Note di regia del documentario
Prima il Cuore Poi il Resto” nasce dall’idea di uno speciale per la televisione che non è mai stato realizzato. Si voleva, con Davide Artusi, proporre ad alcune emittenti dei contributi da massimo 10 minuti dedicati a squadre di rugby di grande tradizione, molto radicate sul territorio ma sconosciute ai più. Per iniziare abbiamo scelto il nostro club, in cui giochiamo da quando siamo bambini. Una realtà molto milanese, presente fin dagli anni 30 e testimone di un “fare rugby” antico, molto gratuito e assai passionale.

All’Asr anche i giocatori della prima squadra pagano la quota sociale, le borse vengono tramandate, gli allenatori cresciuti in casa, si fanno progetti nelle scuole, nel carcere Beccaria, in viale Padova. Per qualsiasi cosa esiste una sottoscrizione, per qualsiasi problema una soluzione, per qualsiasi trasloco un furgone e delle braccia abili a trasportar mobili. Una “famigliona” che non cambia mai e che, nelle parole di Giorgio Terruzzi, "va preservata, perché molto fuori moda, fuori dagli schemi".

Dopo le prime interviste e i primi ritrovamenti - foto anni 30, video di partite anni 50, giornali intestini in ciclostile – abbiamo iniziato ad appassionarci alla storia della società, scoprendo aneddoti, leggende e conoscendo a fondo i veterani, coloro che hanno sfiorato lo scudetto 50 anni fa. Durante la lavorazione, inoltre, la prima squadra è riuscita nell’impresa della promozione, tornando in Serie A dopo più di 20 anni. Per 18 mesi, ogni allenamento, festa o partita era l’occasione buona per rompere le scatole a me e Davide sulle scelte stilistiche, iconografiche, musicali del film.

L’attesa è stata talmente febbrile che per l’anteprima abbiamo dovuto affittare una sala cinema da 400 posti. Quella sera la versione lunga di questo documentario (oltre 20 minuti in più) ha commosso 3 generazioni di rugbisti milanesi.
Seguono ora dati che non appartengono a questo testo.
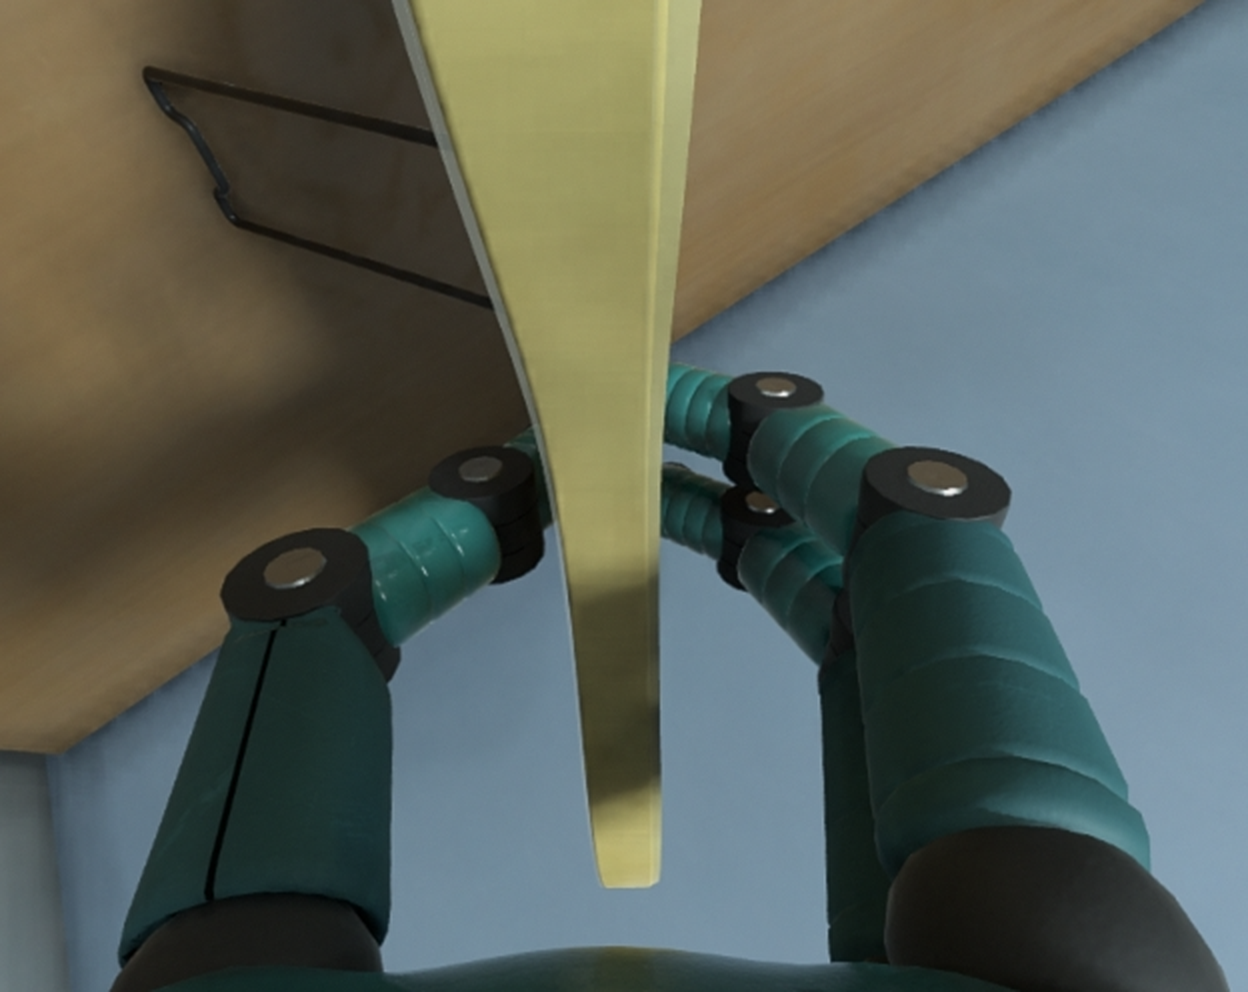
L'opera è stata realizzata chiedendo immagini, giornali storici, vhs, super otto e filmini a genitori, dirigenti e giocatori dell'Asr Milano. Durante la ricerca si sono intervistati 13 personaggi, dai 91 ai 18 anni, tutti parte della comunità rugbistica. I costi sono stati sostenuti dai due autori, anch'essi giocatori, che nella vita sono giornalisti/sceneggiatori (Federico Meda) e operatori/direttori della fotografia (Davide Artusi).

Come fil rouge narrativo abbiamo scelto i migliori passi di un libro edito negli anni Cinquanta dalla stessa dirigenza del Rugby Milano: Il segno della bislunga, di Giuseppe Ceriana, giocatore del club anni Trenta. Nel libro si parla di regole, codici di comportamento, abitudini, aneddoti che, a leggerli ora, non appaiono mai demodé o retorici. I racconti dei pionieri del Guf Milano rappresentano ancora la mentalità rugbistica italiana basata sul gozzovigliare in compagnia perdendo qualunque privilegio sociale. Eccone un passo: [Le tavole della legge] Riguardavano la libertà di culto, la libertà di acconciarsi e nel vestire, la libertà del mangia e bevi: chi vuol andare in chiesa, ci va, non solo, ma si tiene anche conto possibilmente dell'orario delle messe per le trasferte senza che ci sia niente da dire; ci si mette come si vuole, senza frivolezze però; si è autorizzati a mangiare a bere nelle sere di festa (non infrequenti) anche se non si hanno soldi in tasca: pagherà chi li ha, ma guai a chi se ne approfitta».